Assim como há curiosidade em saber quem nasceu primeiro: o ovo ou a galinha, a motivação com que interrogava, nas aulas de Canto Coral, ao contar sobre o histórico do nosso Hino Nacional, era colocada na sala, interrogando: quem nasceu primeiro, a letra ou a música do nosso hino? Às vezes, escrevia na lousa o primeiro verso invertido, como era de praxe na época e deixava-os decifrar onde estaria o sujeito.

Tudo isso para que a classe cantasse nosso Hino com arte e civismo. Contava sobre o hino de Leopoldo Miguez e Medeiros e Albuquerque, que nos albores da República, fora o hino escolhido em concurso para ser nosso Hino maior. Cabecinhas ávidas, curiosamente, faziam perguntas, as mais inusitadas. Por que não fora conservado? Será que em todo concurso, vencedores são escolhidos por antecipação? A História o renegou pelas metáforas, poema de difícil entendimento? Mas o tempo o consagrou...

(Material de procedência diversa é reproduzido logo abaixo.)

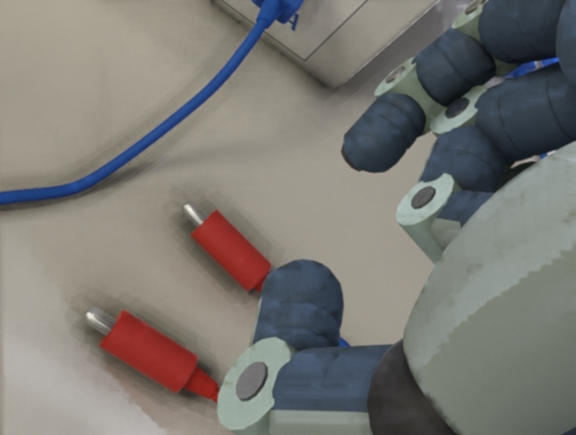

Narrando: a música de Francisco Manoel composta na abdicação de Pedro I em 1830 permaneceu por cem anos e as letras eram adaptáveis de acordo com os fatos a serem exaltados. Marechal Deodoro da Fonseca, no período republicano abriu concurso para escolher o que viria a ser nosso Hino Nacional, como dissera acima. Mas, o júri preferia o velho hino, quando Osório Duque Estrada adaptou a letra que conhecemos à bela música de Francisco Manoel.

E o que decidiram com o hino vencedor em concurso? Passou a ser nosso Hino à Proclamação da República, perfeito na sua estrutura sonora e poética: Seja um pálio de luz desdobrado/Sob a larga amplidão destes céus... E que se comemorou a 15 deste novembro pandêmico recoberto com eleições municipais. Esperançoso sobre um grito de “Glórias, que fale/de esperanças de novo porvir!

Voltando ao hino maior, lástima, ouvir nosso hino cantado, cheio de vícios de linguagem e de entonação. Colocam: braços fortes, no plural, a preposição de um sonho, por que na segunda parte existe o Brasil, de amor eterno... Só associar que, na parte um, sonha-se e na parte dois, vem o amor eterno... E na sua execução cantada, conforme decreto, obriga-se cantar as duas estrofes, que, acredito, não voltar à outra parte, com a introdução. Afinal, o nome já o diz. O que muitos interpretam repetir tudo, na integra, o que discordo. Que se faça a letra do canto completo e na tonalidade adaptável à voz (Fá maior). Mas se só orquestrado, executa-se somente a primeira parte em tonalidade brilhante de si bemol.

Quando fui explanar sobre nosso Hino Nacional, numa formatura do Sesi, um aluno veio a mim concluindo: Agora gostarei de cantar o Nino Nacional!

 E você descobriu o sujeito nessa oração invertida? ” Ouviram, do Ipiranga, as margens plácidas/De um povo heroico, o brado retumbante”

Observe: as margens plácidas, não tem crase...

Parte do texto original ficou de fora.